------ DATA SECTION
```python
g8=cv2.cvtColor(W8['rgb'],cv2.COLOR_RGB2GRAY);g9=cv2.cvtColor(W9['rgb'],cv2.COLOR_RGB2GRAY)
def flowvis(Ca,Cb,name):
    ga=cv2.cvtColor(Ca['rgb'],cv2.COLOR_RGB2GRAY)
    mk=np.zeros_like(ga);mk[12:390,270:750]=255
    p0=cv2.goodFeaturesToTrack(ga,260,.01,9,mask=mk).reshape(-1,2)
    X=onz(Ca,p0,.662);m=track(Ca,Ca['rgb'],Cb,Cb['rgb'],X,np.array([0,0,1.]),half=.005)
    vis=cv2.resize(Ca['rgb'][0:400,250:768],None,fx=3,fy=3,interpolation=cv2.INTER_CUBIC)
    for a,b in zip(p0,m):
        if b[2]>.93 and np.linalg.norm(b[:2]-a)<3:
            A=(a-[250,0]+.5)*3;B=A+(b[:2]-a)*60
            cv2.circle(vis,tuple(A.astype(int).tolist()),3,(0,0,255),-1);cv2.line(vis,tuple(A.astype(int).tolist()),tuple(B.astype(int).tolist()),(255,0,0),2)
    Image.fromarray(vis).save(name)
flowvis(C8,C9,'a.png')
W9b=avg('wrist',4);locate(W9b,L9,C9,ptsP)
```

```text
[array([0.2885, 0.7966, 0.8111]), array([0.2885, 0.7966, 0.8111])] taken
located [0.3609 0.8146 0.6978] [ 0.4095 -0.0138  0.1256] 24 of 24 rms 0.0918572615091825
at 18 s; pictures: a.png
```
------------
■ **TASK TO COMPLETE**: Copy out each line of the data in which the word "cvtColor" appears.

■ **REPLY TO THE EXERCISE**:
g8=cv2.cvtColor(W8['rgb'],cv2.COLOR_RGB2GRAY);g9=cv2.cvtColor(W9['rgb'],cv2.COLOR_RGB2GRAY)
    ga=cv2.cvtColor(Ca['rgb'],cv2.COLOR_RGB2GRAY)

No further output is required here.